Elizabeth Warren campaign lays out strategy for primaries and beyond
Campaign manager Roger Lau shifted the focus to Super Tuesday.
2020 hopeful Elizabeth Warren's campaign manager Roger Lau outlined the campaign's goals to secure nearly 2,000 delegates and win the nomination – as well as take back the Senate, expand the majority in the House and flip state legislatures across the country – in a memo to supporters Friday morning.
It's the third such memo of the campaign and outlined Lau's goals for the road ahead. Though Friday's memo was tied to the one-year anniversary of Warren's campaign, it was also an effort to rally the troops, set supporters' sights on the future and exude confidence in their operation, despite the campaign's dips in the polls and current struggle to be in control of their own narrative.

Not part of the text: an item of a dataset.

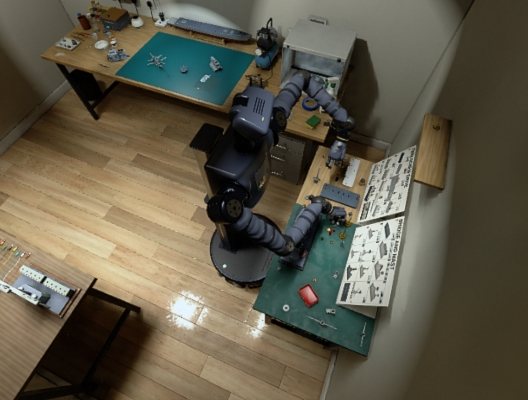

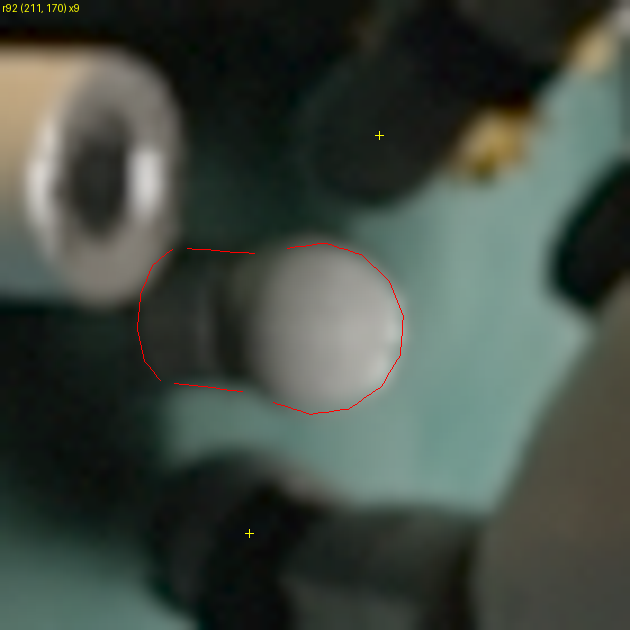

"Our immediate goal is to secure the close to 2,000 delegates necessary to win the Democratic nomination," Lau wrote. "For the last 13 months we have built and executed our plan to win. We expect this to be a long nomination fight and have built our campaign to sustain well past Super Tuesday and stay resilient no matter what breathless media narratives come when voting begins."
According to Lau, the campaign will hit the goals outlined -- which also includes defeating President Donald Trump in the Electoral College and the popular vote -- with a combination of Warren's face-to-face interactions with voters and a large ground operation.
Warren has traveled to 30 states and Puerto Rico, had around 100,000 one-on-one conversations with voters -- a number based on how many photos she's taken in her "selfie lines" after events -- and the campaign has more than 1,000 staff in 31 states and D.C., according to Lau's memo.
The campaign listed Super Tuesday states as a big part of hitting their delegate goal, marking it clearly with maps and pointing out that Super Tuesday states hold 34.1% of delegates.
Lau touted their work in those states, especially California and Virginia, where they've had staff on the ground since last fall. The memo repeatedly emphasized the campaign's faith in grassroots organizing, which Lau said is 80% of their efforts in all Super Tuesday states.
As for the rest of the country, Lau said they plan to have staff on the ground in all 50 states by mid-April.
"From Alabama to Washington State, we have several hundred organizing staffers in states that vote between Super Tuesday and the first week in April. And by mid-April, we will have organizers on the ground in the remaining states, completing the full map," Lau wrote. They also plan to expand into the five U.S. territories, including D.C. and Puerto Rico.
"As the primary moves towards the convention in July, we will be organizing in all 57 states and territories," Lau wrote.
Lau also promised, however, that they will keep organizing in states after the primaries and caucuses – including in Iowa, a state most Democratic campaigns have spent nearly all of their time and money campaigning in ahead of the caucus but that went to Trump in 2016.
"This means that as we build our campaign to win delegates in every state and territory to secure the Democratic nomination, we're doing it with an eye towards sustaining it through the general election. For instance, after the very first contest, we will keep staff on the ground and offices open in Iowa," Lau said.